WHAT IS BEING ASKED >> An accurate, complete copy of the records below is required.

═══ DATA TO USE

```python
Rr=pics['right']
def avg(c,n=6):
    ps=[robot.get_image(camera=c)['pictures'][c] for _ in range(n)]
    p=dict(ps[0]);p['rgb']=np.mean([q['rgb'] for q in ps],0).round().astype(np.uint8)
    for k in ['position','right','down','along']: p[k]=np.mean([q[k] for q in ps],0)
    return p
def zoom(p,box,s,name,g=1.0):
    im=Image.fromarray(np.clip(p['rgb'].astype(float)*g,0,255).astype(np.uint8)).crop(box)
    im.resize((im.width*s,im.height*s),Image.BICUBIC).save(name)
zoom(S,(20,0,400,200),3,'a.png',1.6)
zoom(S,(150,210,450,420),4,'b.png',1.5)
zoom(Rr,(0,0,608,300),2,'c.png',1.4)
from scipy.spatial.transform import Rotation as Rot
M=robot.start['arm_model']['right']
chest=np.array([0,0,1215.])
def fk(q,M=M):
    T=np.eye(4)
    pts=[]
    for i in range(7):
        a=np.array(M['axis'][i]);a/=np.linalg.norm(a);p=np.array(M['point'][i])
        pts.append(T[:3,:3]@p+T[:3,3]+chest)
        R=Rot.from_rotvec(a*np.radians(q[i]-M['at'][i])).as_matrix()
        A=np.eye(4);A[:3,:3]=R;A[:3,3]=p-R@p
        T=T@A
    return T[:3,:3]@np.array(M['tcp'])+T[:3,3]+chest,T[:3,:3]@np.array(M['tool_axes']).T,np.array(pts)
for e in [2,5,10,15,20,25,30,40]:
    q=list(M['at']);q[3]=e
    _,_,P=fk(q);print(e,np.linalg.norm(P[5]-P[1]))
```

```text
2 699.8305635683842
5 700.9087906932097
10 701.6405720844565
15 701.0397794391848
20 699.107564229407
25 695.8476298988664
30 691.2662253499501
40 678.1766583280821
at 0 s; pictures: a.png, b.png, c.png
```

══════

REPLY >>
```python
Rr=pics['right']
def avg(c,n=6):
    ps=[robot.get_image(camera=c)['pictures'][c] for _ in range(n)]
    p=dict(ps[0]);p['rgb']=np.mean([q['rgb'] for q in ps],0).round().astype(np.uint8)
    for k in ['position','right','down','along']: p[k]=np.mean([q[k] for q in ps],0)
    return p
def zoom(p,box,s,name,g=1.0):
    im=Image.fromarray(np.clip(p['rgb'].astype(float)*g,0,255).astype(np.uint8)).crop(box)
    im.resize((im.width*s,im.height*s),Image.BICUBIC).save(name)
zoom(S,(20,0,400,200),3,'a.png',1.6)
zoom(S,(150,210,450,420),4,'b.png',1.5)
zoom(Rr,(0,0,608,300),2,'c.png',1.4)
from scipy.spatial.transform import Rotation as Rot
M=robot.start['arm_model']['right']
chest=np.array([0,0,1215.])
def fk(q,M=M):
    T=np.eye(4)
    pts=[]
    for i in range(7):
        a=np.array(M['axis'][i]);a/=np.linalg.norm(a);p=np.array(M['point'][i])
        pts.append(T[:3,:3]@p+T[:3,3]+chest)
        R=Rot.from_rotvec(a*np.radians(q[i]-M['at'][i])).as_matrix()
        A=np.eye(4);A[:3,:3]=R;A[:3,3]=p-R@p
        T=T@A
    return T[:3,:3]@np.array(M['tcp'])+T[:3,3]+chest,T[:3,:3]@np.array(M['tool_axes']).T,np.array(pts)
for e in [2,5,10,15,20,25,30,40]:
    q=list(M['at']);q[3]=e
    _,_,P=fk(q);print(e,np.linalg.norm(P[5]-P[1]))
```

```text
2 699.8305635683842
5 700.9087906932097
10 701.6405720844565
15 701.0397794391848
20 699.107564229407
25 695.8476298988664
30 691.2662253499501
40 678.1766583280821
at 0 s; pictures: a.png, b.png, c.png
```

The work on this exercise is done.